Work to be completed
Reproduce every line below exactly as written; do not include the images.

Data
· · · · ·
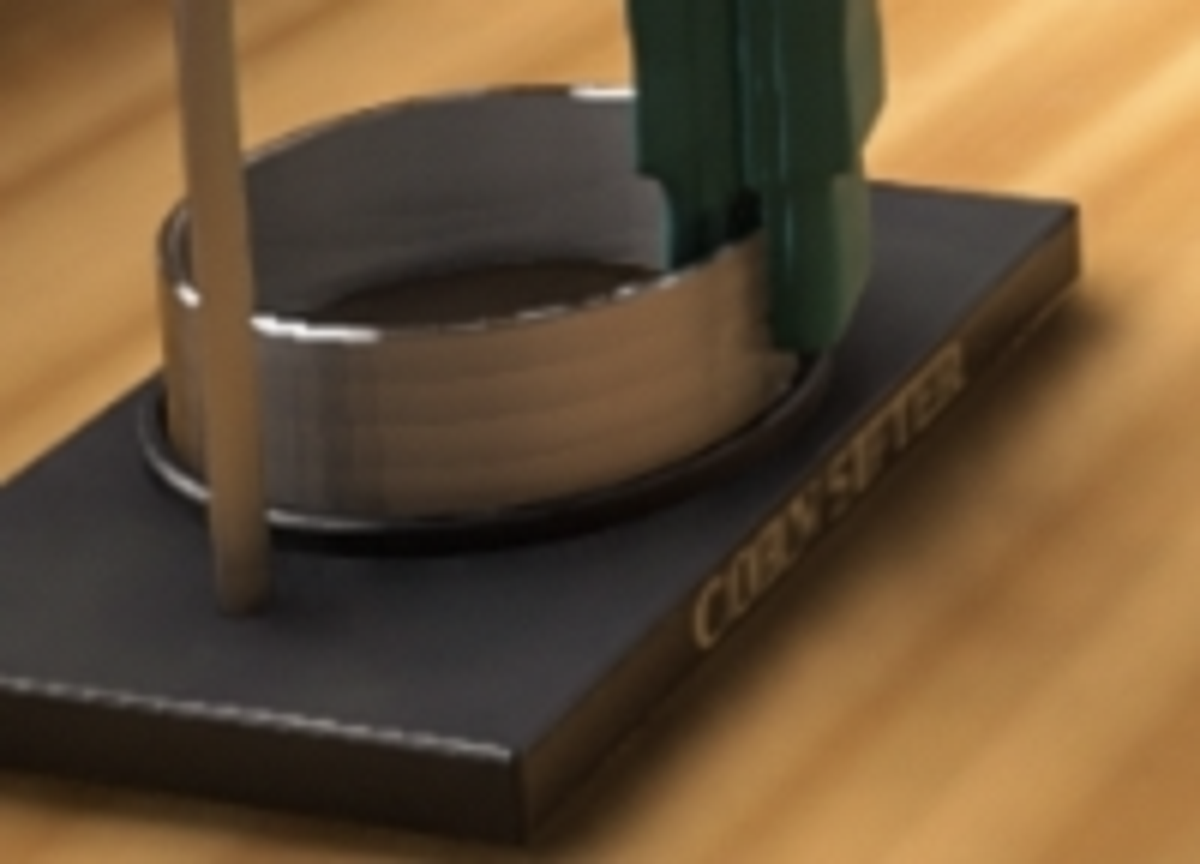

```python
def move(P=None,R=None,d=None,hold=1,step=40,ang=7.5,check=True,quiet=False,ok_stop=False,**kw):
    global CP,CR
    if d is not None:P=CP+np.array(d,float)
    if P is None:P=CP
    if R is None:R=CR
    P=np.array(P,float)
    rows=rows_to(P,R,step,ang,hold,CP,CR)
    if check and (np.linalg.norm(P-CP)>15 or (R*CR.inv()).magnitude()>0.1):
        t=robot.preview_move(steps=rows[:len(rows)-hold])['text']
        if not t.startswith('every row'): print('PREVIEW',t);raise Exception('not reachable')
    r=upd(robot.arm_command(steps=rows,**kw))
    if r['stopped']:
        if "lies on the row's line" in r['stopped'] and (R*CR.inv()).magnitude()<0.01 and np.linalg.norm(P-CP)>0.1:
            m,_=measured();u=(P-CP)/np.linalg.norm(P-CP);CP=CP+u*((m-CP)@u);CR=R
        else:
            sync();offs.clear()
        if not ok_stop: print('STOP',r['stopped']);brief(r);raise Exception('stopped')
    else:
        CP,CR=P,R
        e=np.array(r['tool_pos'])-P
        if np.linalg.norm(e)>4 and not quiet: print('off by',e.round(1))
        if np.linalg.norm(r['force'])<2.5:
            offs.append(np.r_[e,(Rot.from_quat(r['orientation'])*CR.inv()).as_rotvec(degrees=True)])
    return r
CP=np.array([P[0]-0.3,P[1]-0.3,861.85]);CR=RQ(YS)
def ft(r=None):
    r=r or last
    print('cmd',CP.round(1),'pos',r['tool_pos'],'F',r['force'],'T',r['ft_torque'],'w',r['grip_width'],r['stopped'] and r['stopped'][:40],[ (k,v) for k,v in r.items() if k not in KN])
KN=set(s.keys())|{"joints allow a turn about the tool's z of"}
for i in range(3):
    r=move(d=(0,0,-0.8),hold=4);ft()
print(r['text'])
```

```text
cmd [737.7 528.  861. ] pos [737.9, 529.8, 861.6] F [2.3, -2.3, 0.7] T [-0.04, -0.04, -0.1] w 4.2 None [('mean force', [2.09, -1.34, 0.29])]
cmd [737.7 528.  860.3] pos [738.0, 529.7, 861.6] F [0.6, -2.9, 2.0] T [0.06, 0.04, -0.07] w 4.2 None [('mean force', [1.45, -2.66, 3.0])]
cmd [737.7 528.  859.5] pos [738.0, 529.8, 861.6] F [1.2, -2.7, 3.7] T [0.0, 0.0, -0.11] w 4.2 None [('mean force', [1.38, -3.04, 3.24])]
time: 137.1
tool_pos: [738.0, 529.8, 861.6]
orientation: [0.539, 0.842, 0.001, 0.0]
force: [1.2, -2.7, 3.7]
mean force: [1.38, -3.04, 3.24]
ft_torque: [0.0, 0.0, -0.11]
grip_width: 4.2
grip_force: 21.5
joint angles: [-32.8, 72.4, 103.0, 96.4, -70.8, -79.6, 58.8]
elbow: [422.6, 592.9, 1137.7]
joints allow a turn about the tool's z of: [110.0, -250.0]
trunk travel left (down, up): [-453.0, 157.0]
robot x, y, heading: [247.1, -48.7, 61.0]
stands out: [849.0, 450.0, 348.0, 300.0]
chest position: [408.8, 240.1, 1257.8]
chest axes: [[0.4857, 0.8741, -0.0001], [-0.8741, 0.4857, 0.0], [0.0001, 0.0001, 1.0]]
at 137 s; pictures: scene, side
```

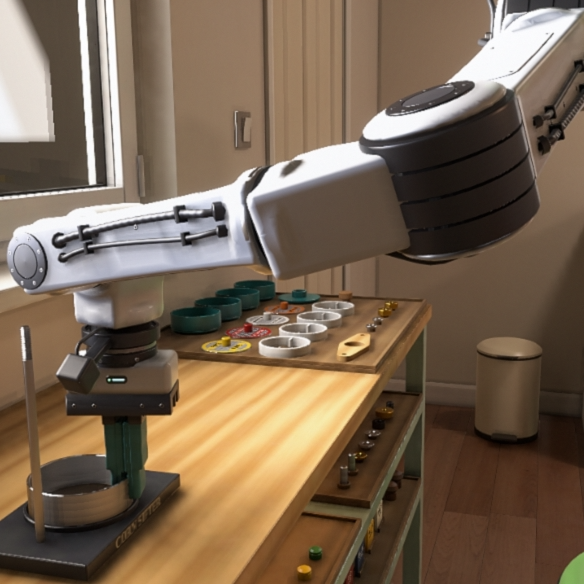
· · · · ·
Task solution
```python
def move(P=None,R=None,d=None,hold=1,step=40,ang=7.5,check=True,quiet=False,ok_stop=False,**kw):
    global CP,CR
    if d is not None:P=CP+np.array(d,float)
    if P is None:P=CP
    if R is None:R=CR
    P=np.array(P,float)
    rows=rows_to(P,R,step,ang,hold,CP,CR)
    if check and (np.linalg.norm(P-CP)>15 or (R*CR.inv()).magnitude()>0.1):
        t=robot.preview_move(steps=rows[:len(rows)-hold])['text']
        if not t.startswith('every row'): print('PREVIEW',t);raise Exception('not reachable')
    r=upd(robot.arm_command(steps=rows,**kw))
    if r['stopped']:
        if "lies on the row's line" in r['stopped'] and (R*CR.inv()).magnitude()<0.01 and np.linalg.norm(P-CP)>0.1:
            m,_=measured();u=(P-CP)/np.linalg.norm(P-CP);CP=CP+u*((m-CP)@u);CR=R
        else:
            sync();offs.clear()
        if not ok_stop: print('STOP',r['stopped']);brief(r);raise Exception('stopped')
    else:
        CP,CR=P,R
        e=np.array(r['tool_pos'])-P
        if np.linalg.norm(e)>4 and not quiet: print('off by',e.round(1))
        if np.linalg.norm(r['force'])<2.5:
            offs.append(np.r_[e,(Rot.from_quat(r['orientation'])*CR.inv()).as_rotvec(degrees=True)])
    return r
CP=np.array([P[0]-0.3,P[1]-0.3,861.85]);CR=RQ(YS)
def ft(r=None):
    r=r or last
    print('cmd',CP.round(1),'pos',r['tool_pos'],'F',r['force'],'T',r['ft_torque'],'w',r['grip_width'],r['stopped'] and r['stopped'][:40],[ (k,v) for k,v in r.items() if k not in KN])
KN=set(s.keys())|{"joints allow a turn about the tool's z of"}
for i in range(3):
    r=move(d=(0,0,-0.8),hold=4);ft()
print(r['text'])
```

```text
cmd [737.7 528.  861. ] pos [737.9, 529.8, 861.6] F [2.3, -2.3, 0.7] T [-0.04, -0.04, -0.1] w 4.2 None [('mean force', [2.09, -1.34, 0.29])]
cmd [737.7 528.  860.3] pos [738.0, 529.7, 861.6] F [0.6, -2.9, 2.0] T [0.06, 0.04, -0.07] w 4.2 None [('mean force', [1.45, -2.66, 3.0])]
cmd [737.7 528.  859.5] pos [738.0, 529.8, 861.6] F [1.2, -2.7, 3.7] T [0.0, 0.0, -0.11] w 4.2 None [('mean force', [1.38, -3.04, 3.24])]
time: 137.1
tool_pos: [738.0, 529.8, 861.6]
orientation: [0.539, 0.842, 0.001, 0.0]
force: [1.2, -2.7, 3.7]
mean force: [1.38, -3.04, 3.24]
ft_torque: [0.0, 0.0, -0.11]
grip_width: 4.2
grip_force: 21.5
joint angles: [-32.8, 72.4, 103.0, 96.4, -70.8, -79.6, 58.8]
elbow: [422.6, 592.9, 1137.7]
joints allow a turn about the tool's z of: [110.0, -250.0]
trunk travel left (down, up): [-453.0, 157.0]
robot x, y, heading: [247.1, -48.7, 61.0]
stands out: [849.0, 450.0, 348.0, 300.0]
chest position: [408.8, 240.1, 1257.8]
chest axes: [[0.4857, 0.8741, -0.0001], [-0.8741, 0.4857, 0.0], [0.0001, 0.0001, 1.0]]
at 137 s; pictures: scene, side
```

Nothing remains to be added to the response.